Как выяснил Бремен, свое прозвище Папаша Сол получил в тюрьме, где провел больше трети века. В юности он был жесток и склонен к насилию – типичный представитель уличных банд того времени. Нож в кармане, злоба, задиристость. После одной из стычек в конце 40-х в Лос-Анджелесе трое малолеток отправились на тот свет, а Сол – отбывать пожизненное заключение.
Пожизненное в истинном смысле этого слова: оно изменило его жизнь. Папаша Сол избавился от уличной манерности, напускной бравады, щегольства, ощущения своей бесполезности и жалости к самому себе. Он быстро приобрел внутреннюю стойкость, необходимую для выживания в самом суровом блоке самой суровой тюрьмы Америки – готовность умереть, но не дать себя в обиду, – и нашел покой и даже безмятежность среди всего этого безумия тюрьмы.
Пять лет Папаша Сол молчал. Потом стал говорить только по необходимости, предпочитая держать свои мысли при себе. А мозг его все время трудился. Даже во время случайных телепатических контактов Бремен видел следы тех дней, месяцев и лет, когда его товарищ по несчастью работал в тюремной библиотеке или читал в своей камере. Он изучал философию – начал с краткого увлечения христианством, потом, в шестидесятых, когда в тюрьму хлынуло новое поколение чернокожих преступников, примкнул к «черным мусульманам», но затем переступил через догматы и перешел к настоящей теологии, настоящей философии. Папаша Сол читал и штудировал Беркли и Юма, Канта и Хайдеггера. Он примирил Фому Аквинского с этическими императивами бедных кварталов и отверг Ницше, как очередного никчемного, самовлюбленного щеголя, задиристого и болезненно обидчивого.
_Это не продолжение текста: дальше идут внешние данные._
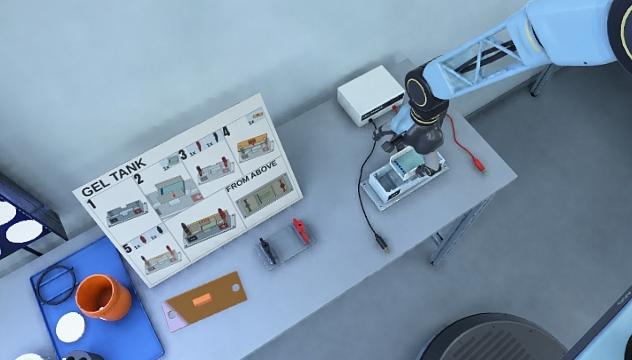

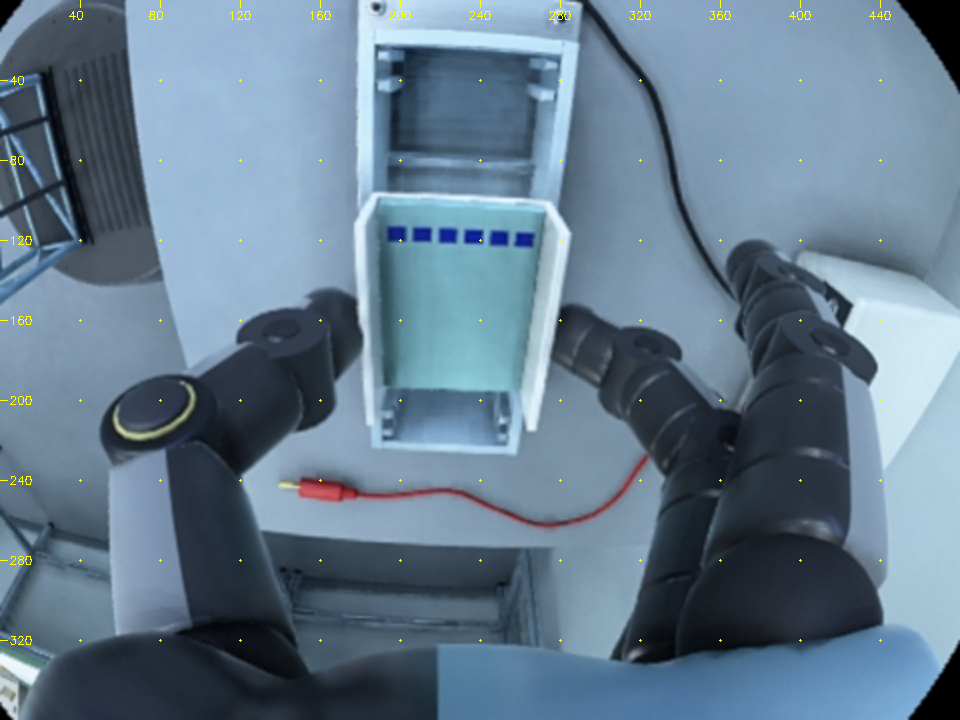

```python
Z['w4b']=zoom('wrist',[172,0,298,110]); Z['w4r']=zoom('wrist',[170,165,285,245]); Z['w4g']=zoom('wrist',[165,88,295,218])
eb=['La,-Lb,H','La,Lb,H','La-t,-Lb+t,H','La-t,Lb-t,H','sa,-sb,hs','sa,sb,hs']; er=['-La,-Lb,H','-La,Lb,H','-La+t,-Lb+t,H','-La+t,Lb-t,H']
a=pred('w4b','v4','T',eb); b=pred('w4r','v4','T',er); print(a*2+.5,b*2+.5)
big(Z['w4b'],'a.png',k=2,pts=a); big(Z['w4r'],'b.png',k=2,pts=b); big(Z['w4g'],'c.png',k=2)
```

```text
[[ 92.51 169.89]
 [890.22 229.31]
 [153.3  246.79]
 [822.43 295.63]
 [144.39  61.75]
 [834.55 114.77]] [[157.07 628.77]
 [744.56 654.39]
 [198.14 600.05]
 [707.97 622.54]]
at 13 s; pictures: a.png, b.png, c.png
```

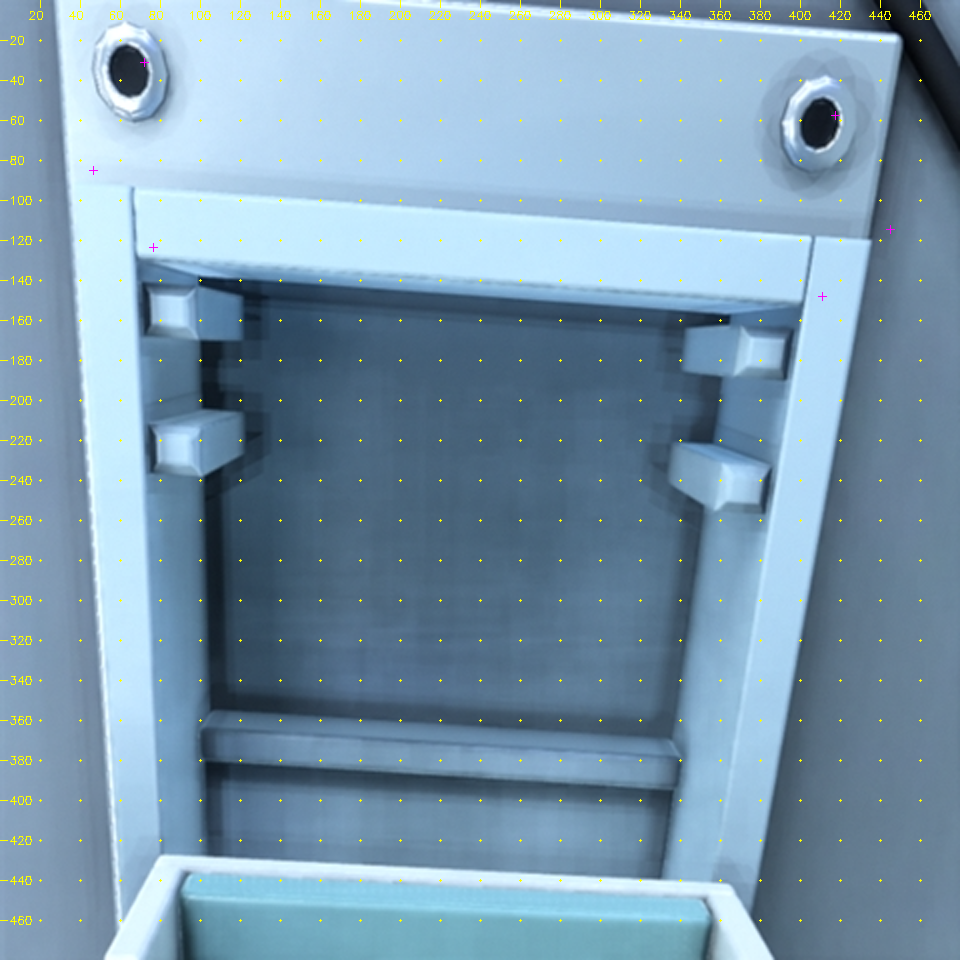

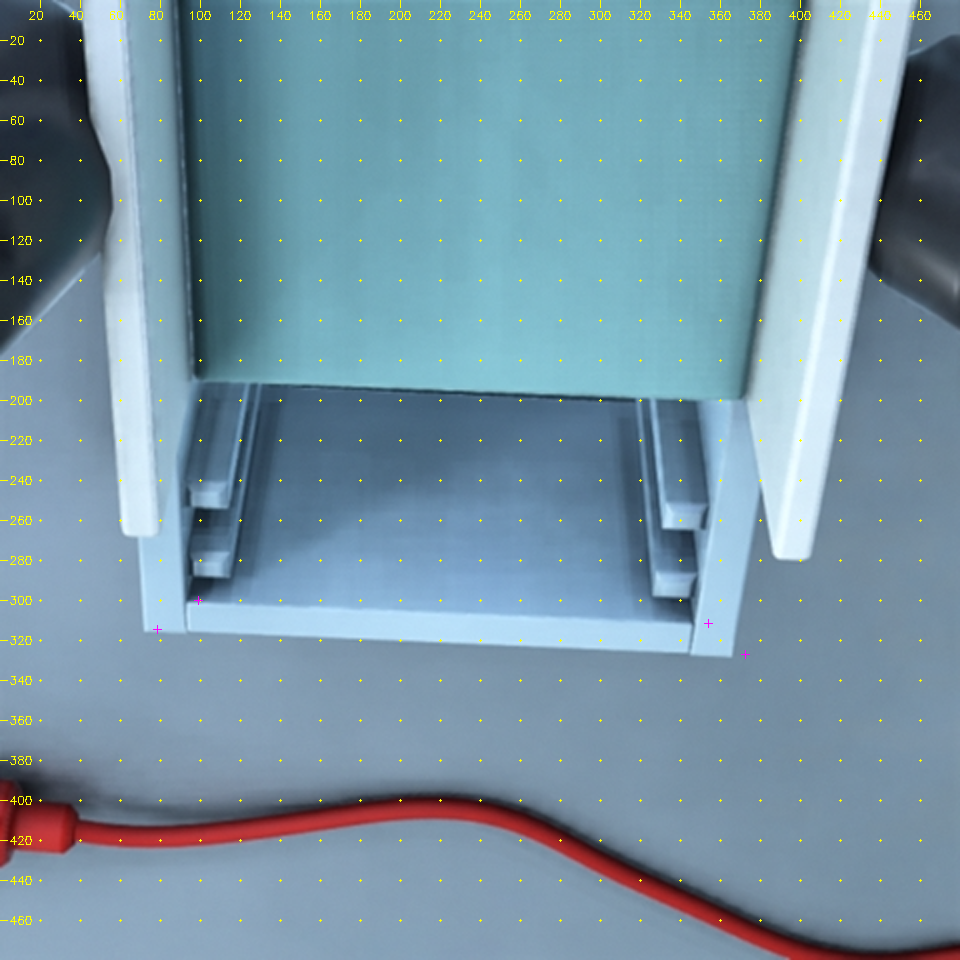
Философия самого Папаши Сола не поддавалась выражению в словах и образах. Она была ближе к дзен-буддизму или изящной чепухе нелинейной математики, чем чему-либо еще, с чем приходилось сталкиваться Бремену. Сол отверг процветающий в мире расизм и сексизм, а также ненависть любого рода, но отверг без гнева. Он плыл по волнам жизни со своего рода царственным величием – изящная египетская барка среди жесткого морского сражения между греками и персами – и до тех пор, пока в его мирную и бессловесную задумчивость не вторгались, позволял миру заниматься своими делами, а сам «возделывал свой сад».
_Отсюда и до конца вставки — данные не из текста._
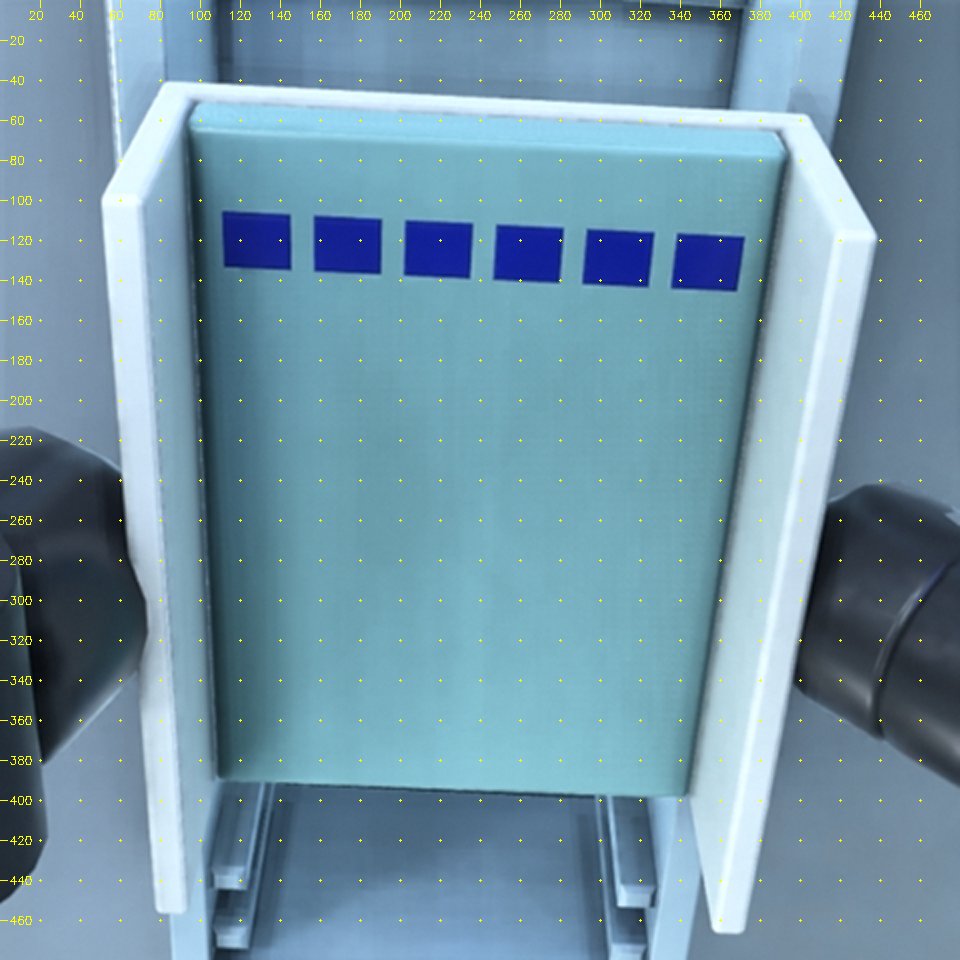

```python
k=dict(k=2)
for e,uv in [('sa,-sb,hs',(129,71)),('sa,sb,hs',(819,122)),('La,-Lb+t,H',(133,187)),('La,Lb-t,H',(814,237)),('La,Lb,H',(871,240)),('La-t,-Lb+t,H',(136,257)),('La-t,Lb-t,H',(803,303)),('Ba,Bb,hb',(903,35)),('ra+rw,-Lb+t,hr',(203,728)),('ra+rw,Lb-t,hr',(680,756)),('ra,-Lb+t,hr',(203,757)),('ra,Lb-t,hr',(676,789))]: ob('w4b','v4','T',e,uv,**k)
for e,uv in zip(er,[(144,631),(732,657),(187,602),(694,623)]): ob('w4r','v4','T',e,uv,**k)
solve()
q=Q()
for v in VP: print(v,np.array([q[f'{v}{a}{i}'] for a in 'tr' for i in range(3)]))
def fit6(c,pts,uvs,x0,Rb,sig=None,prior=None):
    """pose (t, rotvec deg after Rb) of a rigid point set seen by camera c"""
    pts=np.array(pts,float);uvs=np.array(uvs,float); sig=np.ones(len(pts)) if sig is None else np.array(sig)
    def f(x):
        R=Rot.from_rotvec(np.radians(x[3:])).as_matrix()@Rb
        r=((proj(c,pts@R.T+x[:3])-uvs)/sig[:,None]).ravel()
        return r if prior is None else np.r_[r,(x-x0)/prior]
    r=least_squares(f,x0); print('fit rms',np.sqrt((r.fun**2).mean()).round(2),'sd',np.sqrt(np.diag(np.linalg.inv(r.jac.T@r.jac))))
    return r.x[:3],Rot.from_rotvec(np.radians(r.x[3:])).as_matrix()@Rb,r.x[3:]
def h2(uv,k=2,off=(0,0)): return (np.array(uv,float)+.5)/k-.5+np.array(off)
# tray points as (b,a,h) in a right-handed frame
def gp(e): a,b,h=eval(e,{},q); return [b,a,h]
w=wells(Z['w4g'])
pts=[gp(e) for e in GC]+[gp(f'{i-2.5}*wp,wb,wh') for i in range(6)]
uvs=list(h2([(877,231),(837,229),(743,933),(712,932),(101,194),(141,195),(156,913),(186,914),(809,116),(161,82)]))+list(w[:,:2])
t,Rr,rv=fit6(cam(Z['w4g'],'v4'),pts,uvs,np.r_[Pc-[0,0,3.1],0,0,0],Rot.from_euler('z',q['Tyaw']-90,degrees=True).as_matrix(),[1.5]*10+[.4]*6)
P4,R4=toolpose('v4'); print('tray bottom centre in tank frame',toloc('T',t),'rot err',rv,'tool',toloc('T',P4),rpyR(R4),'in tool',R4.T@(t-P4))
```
Папаша Сол читал «Кандида»
[7].
Иногда Джереми искал убежище в медленных мыслях старика, как маленькое судно укрывается под защитой скалистого острова, когда океан становится слишком бурным.
А воды жизни, как правило, были очень неспокойными. Даже для солипсических размышлений Папаши Сола. Так что убежище они давали ненадолго.